O tamanho do trabalho

No armário de tachos e panelas do Sr. Joaquim já se notava a agitação dos preparativos para a grande noite de Concerto.
Durante o ano, as tampas iam treinando sozinhas com as respectivas panelas. De vez em quando, trocavam só para testar a afinação. Contudo, na maioria do tempo a cada testo seu tacho.
Eram treinos difíceis porque naquela noite apenas um iria ser selecionado pela grande Mestra, a panela de pressão, para tocar com a colher de pau.
-Mestra, este ano serei a selecionada, não é? – Questionava a tampa da panela de sopa.
- Sou a maior e faço mais som! – Reafirmava.
A Mestra, calada no seu canto, não respondia.
-Grande e sábia mestra! És a mais inteligente, a mais forte, a mais brilhante e resistente deste armário. Sabes que podes sempre contar comigo para o que precisares. Não sabes? – Afirmava, melosamente o testo da panela média.
No canto oposto do armário, dormitava a tampa do tacho pequeno, demasiado utilizada pelo Sr. Joaquim porque vivia sozinho e por isso muito cansada e amolgada pelo uso.
-Não dizes nada? – Perguntou-lhe a panela de pressão.
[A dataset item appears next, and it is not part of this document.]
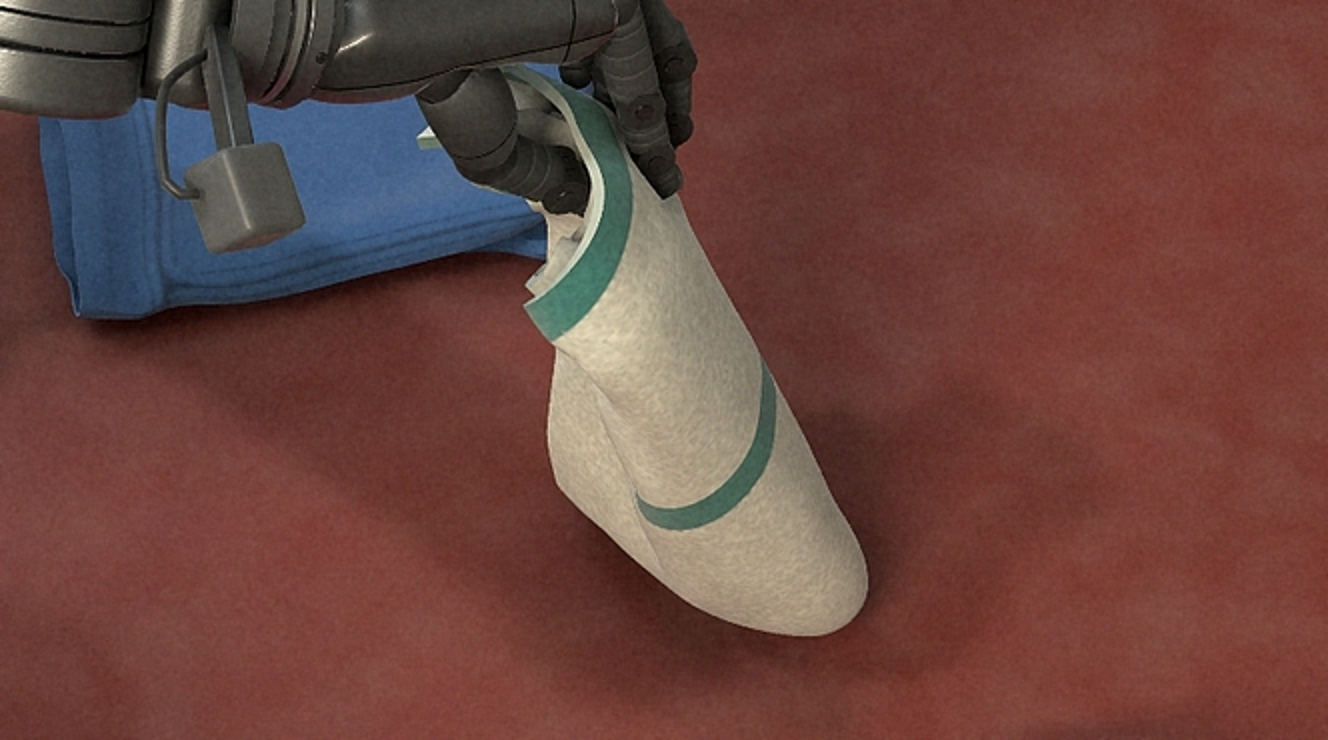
A tampa do tacho pequeno, abriu os olhos com muito custo e disse:
-Escolham aquela que entenderem. Eu sou muito pequena e ando cansada mas se for preciso vou – Respondeu.
-Ah! Quase que não se vai ouvir o teu som! És demasiado pequena. Eu fui criada para isto. Toda a gente me notará – Alertava a tampa da panela de sopa.
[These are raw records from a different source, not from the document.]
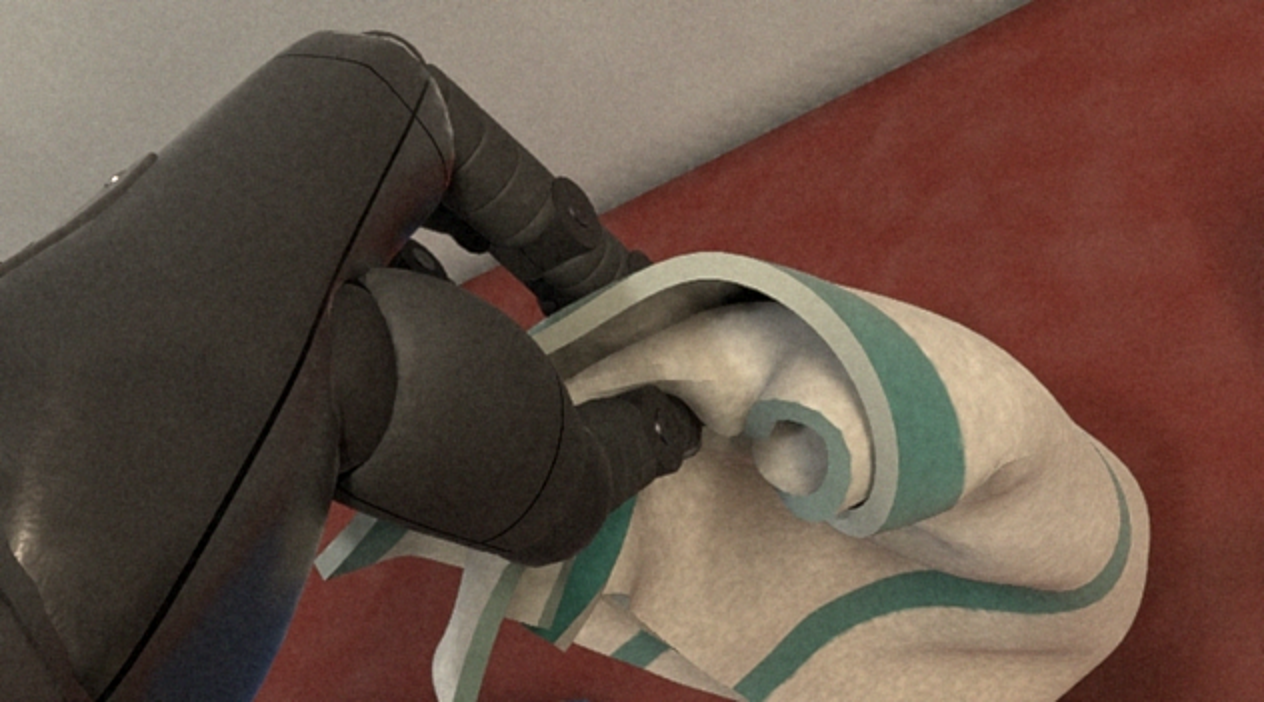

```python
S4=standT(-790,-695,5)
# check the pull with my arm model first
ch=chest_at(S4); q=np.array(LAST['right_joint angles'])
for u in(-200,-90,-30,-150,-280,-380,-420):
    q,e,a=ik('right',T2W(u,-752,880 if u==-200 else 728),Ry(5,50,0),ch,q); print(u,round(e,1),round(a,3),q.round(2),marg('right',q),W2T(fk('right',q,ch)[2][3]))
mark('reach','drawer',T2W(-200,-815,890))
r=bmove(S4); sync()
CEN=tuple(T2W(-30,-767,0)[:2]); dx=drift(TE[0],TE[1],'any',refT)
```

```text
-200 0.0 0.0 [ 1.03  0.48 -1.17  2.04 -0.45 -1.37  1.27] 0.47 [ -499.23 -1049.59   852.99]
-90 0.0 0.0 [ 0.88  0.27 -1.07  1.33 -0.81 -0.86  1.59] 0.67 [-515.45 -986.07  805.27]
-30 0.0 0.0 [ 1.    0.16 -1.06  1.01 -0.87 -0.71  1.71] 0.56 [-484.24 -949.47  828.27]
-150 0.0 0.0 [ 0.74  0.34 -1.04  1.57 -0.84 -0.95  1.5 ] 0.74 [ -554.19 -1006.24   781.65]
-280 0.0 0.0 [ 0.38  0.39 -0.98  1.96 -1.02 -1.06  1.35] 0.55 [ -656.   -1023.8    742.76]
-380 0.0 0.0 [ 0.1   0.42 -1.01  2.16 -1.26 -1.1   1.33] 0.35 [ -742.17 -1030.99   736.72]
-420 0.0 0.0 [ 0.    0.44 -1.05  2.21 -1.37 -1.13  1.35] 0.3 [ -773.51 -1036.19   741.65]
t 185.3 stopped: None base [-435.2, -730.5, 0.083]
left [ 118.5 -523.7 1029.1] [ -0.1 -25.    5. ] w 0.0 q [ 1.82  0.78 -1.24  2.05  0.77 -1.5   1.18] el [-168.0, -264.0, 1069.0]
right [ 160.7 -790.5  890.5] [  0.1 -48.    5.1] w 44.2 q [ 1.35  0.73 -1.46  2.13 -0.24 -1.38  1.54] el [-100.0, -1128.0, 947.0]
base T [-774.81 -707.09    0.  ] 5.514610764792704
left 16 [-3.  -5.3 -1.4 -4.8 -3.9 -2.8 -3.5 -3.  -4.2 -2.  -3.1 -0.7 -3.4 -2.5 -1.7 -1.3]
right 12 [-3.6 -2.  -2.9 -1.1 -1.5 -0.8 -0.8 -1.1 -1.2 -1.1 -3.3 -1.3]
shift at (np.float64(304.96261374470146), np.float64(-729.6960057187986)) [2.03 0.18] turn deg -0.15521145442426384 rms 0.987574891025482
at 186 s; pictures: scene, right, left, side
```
-Tu, não tens nada com isso! Só a Mestra tem sapiência para decidir! – Referia o testo da panela média.
A panela de pressão respirou fundo e calou-se.
Os dias foram-se passando. Na manhã da grande noite era comunicada a grande decisão. Todas as tampas das panelas aguardavam, excepto a do tacho pequeno que estava no lava-louça à espera de ser limpa.
-Então nobre Mestra? Já tomaste a tua decisão? – Perguntou o testo da panela média.
-E há alguma dúvida que serei eu? – Afirmava confiante a tampa da panela de sopa.
-A decisão não pode ser transmitida sem que estejam todos presentes! – Referiu a Mestra.
-Porquê? Algum dia a tampa da panela pequena irá ser usada para algo tão grandioso como o Concerto? Ninguém a ouvirá! – Queixava-se a da panela de sopa, muito indignada.
-Vamos aguardar, sff! – Pediu a Mestra.
O Sr. Joaquim, lá se levantou. Tomou o seu leite com a sua torrada e depois lavou a louça. Nesse dia não almoçava em casa. Ia a casa de um dos seus filhos.
Deixou a louça a escorrer enquanto se preparava para sair. Antes de vestir o casaco foi a cozinha e arrumou tudo nos armários.
No armário dos tachos, a agitação voltou:
-Mestre dê-nos a vossa sempre sábia decisão!
-Caros amigos! Foi uma decisão muito difícil!
-Porquê? – Questionavam em coro as tampas maiores.
-Porque tenho que dar que fazer a alguém que se farta de trabalhar o ano inteiro e merecia descansar! Escolho a tampa da panela pequena!
-Ela é tão reduzida! – Afirmava tampa da panela de sopa.
-Se o trabalho é dado aos pequenos porque é que o mérito seria dado aos maiores?
As outras duas tampas calaram-se.
A noite do Concerto chegou. As dozes badaladas soaram no velho relógio da sala e na janela a tampa da panela pequena tocou, tocou com todas as suas forças. O seu som destacava-se por entre as dos outros vizinhos, não pela intensidade mas pelo toque certo na altura certa. Típico de quem aprendeu com o trabalho diário.